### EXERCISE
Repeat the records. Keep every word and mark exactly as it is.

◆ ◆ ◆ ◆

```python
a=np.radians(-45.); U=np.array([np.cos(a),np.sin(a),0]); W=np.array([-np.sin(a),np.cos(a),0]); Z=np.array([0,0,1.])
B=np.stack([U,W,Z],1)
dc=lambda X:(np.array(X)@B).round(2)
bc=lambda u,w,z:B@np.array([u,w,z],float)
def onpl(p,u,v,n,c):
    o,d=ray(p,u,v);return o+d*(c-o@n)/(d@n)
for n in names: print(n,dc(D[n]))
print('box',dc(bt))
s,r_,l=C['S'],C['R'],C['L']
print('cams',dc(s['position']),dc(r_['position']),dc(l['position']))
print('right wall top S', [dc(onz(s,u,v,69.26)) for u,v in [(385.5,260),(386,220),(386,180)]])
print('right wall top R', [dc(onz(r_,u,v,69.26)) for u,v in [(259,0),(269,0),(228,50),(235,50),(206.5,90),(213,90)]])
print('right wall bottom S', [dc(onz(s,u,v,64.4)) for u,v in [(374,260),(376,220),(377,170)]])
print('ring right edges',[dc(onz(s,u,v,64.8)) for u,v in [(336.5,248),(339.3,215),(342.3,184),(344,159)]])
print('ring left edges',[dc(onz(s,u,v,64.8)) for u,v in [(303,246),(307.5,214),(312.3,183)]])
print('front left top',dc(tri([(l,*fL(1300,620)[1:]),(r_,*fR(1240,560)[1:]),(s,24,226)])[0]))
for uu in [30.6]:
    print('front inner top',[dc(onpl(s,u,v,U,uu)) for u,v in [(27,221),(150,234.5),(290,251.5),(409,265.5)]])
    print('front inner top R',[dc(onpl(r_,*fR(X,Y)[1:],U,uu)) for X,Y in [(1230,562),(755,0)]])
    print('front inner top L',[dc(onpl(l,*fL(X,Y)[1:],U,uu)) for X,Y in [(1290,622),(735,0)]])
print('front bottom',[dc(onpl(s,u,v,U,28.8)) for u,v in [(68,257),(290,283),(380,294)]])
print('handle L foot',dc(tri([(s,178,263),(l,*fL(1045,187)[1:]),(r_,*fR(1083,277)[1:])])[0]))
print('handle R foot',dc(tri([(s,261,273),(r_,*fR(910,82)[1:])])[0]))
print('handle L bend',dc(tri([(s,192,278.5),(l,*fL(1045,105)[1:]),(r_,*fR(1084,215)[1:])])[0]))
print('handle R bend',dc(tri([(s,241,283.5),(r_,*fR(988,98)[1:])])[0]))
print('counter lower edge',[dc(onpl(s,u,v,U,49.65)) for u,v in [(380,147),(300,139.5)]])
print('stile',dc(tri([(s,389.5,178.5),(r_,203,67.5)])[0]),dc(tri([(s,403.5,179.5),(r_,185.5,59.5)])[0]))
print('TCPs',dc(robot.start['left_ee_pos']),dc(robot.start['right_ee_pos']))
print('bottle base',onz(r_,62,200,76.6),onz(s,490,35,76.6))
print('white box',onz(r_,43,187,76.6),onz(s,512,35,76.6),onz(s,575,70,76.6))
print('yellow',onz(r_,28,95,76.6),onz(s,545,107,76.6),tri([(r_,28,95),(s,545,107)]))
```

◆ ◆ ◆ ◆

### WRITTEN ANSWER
```python
a=np.radians(-45.); U=np.array([np.cos(a),np.sin(a),0]); W=np.array([-np.sin(a),np.cos(a),0]); Z=np.array([0,0,1.])
B=np.stack([U,W,Z],1)
dc=lambda X:(np.array(X)@B).round(2)
bc=lambda u,w,z:B@np.array([u,w,z],float)
def onpl(p,u,v,n,c):
    o,d=ray(p,u,v);return o+d*(c-o@n)/(d@n)
for n in names: print(n,dc(D[n]))
print('box',dc(bt))
s,r_,l=C['S'],C['R'],C['L']
print('cams',dc(s['position']),dc(r_['position']),dc(l['position']))
print('right wall top S', [dc(onz(s,u,v,69.26)) for u,v in [(385.5,260),(386,220),(386,180)]])
print('right wall top R', [dc(onz(r_,u,v,69.26)) for u,v in [(259,0),(269,0),(228,50),(235,50),(206.5,90),(213,90)]])
print('right wall bottom S', [dc(onz(s,u,v,64.4)) for u,v in [(374,260),(376,220),(377,170)]])
print('ring right edges',[dc(onz(s,u,v,64.8)) for u,v in [(336.5,248),(339.3,215),(342.3,184),(344,159)]])
print('ring left edges',[dc(onz(s,u,v,64.8)) for u,v in [(303,246),(307.5,214),(312.3,183)]])
print('front left top',dc(tri([(l,*fL(1300,620)[1:]),(r_,*fR(1240,560)[1:]),(s,24,226)])[0]))
for uu in [30.6]:
    print('front inner top',[dc(onpl(s,u,v,U,uu)) for u,v in [(27,221),(150,234.5),(290,251.5),(409,265.5)]])
    print('front inner top R',[dc(onpl(r_,*fR(X,Y)[1:],U,uu)) for X,Y in [(1230,562),(755,0)]])
    print('front inner top L',[dc(onpl(l,*fL(X,Y)[1:],U,uu)) for X,Y in [(1290,622),(735,0)]])
print('front bottom',[dc(onpl(s,u,v,U,28.8)) for u,v in [(68,257),(290,283),(380,294)]])
print('handle L foot',dc(tri([(s,178,263),(l,*fL(1045,187)[1:]),(r_,*fR(1083,277)[1:])])[0]))
print('handle R foot',dc(tri([(s,261,273),(r_,*fR(910,82)[1:])])[0]))
print('handle L bend',dc(tri([(s,192,278.5),(l,*fL(1045,105)[1:]),(r_,*fR(1084,215)[1:])])[0]))
print('handle R bend',dc(tri([(s,241,283.5),(r_,*fR(988,98)[1:])])[0]))
print('counter lower edge',[dc(onpl(s,u,v,U,49.65)) for u,v in [(380,147),(300,139.5)]])
print('stile',dc(tri([(s,389.5,178.5),(r_,203,67.5)])[0]),dc(tri([(s,403.5,179.5),(r_,185.5,59.5)])[0]))
print('TCPs',dc(robot.start['left_ee_pos']),dc(robot.start['right_ee_pos']))
print('bottle base',onz(r_,62,200,76.6),onz(s,490,35,76.6))
print('white box',onz(r_,43,187,76.6),onz(s,512,35,76.6),onz(s,575,70,76.6))
print('yellow',onz(r_,28,95,76.6),onz(s,545,107,76.6),tri([(r_,28,95),(s,545,107)]))
```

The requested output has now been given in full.